Robin Kirman’s first novel, Bradstreet Gate, is set amidst the hallowed halls of Harvard, peopled mostly by elite young scholars and their erudite professors and mentors. Her story revolves around three of these students, whose lives become entwined over the course of their undergraduate years—and remain so over the next decade.
Georgia is the sought-after beauty, daughter of a famous photographer. Charlie, the son of blue-collar parents from whom he is estranged, sees Harvard as a stepping stone: a place to “forge as many connections for the future” as he can. He falls for Georgia almost immediately, launching a crush lasting four years, nearly until graduation. Like Charlie, Alice also sees admittance to Harvard’s class of 1997 as an escape: The daughter of Serbian immigrants, Alice has spent her childhood toggling between a father who embraces America and a mother who won’t even try.
Early in Kirman’s character-driven novel, a murder occurs on campus, just a week before graduation. The prime suspect is Rufus Storrow, an enigmatic young professor and new housemaster with a unique background—a graduate of West Point and a stint at the Pentagon, where he’d served as chief of the International Law Branch. One of Storrow’s students is the victim, and though circumstantial evidence points to him, he is never brought to trial.

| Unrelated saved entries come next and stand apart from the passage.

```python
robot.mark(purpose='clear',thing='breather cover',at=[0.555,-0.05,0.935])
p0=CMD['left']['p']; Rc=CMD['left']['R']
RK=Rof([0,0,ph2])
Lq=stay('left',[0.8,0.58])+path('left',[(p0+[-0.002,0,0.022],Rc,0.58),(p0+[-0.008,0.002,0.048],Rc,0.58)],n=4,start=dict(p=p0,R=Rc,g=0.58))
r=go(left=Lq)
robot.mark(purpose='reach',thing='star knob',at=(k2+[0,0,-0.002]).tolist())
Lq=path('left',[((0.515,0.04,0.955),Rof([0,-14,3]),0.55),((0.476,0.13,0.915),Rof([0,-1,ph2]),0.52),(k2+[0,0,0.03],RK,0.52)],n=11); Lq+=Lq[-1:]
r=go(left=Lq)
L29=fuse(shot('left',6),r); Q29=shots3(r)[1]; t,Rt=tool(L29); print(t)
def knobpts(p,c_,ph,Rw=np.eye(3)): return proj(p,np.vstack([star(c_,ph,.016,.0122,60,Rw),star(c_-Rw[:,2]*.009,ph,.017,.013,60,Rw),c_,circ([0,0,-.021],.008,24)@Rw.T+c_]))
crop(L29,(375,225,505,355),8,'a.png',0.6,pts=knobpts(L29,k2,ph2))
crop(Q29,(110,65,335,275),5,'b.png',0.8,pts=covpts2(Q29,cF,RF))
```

How the murder affects Storrow and the three young graduates over the next decade constitutes the crux of Bradstreet Gate—guilt festered, lies were told and dreams abandoned. The unsolved crime will disappoint readers focused on the novel’s mystery elements; nevertheless Kirman’s psychological study of the lingering effects of tragedy on her characters over time engages from start to finish.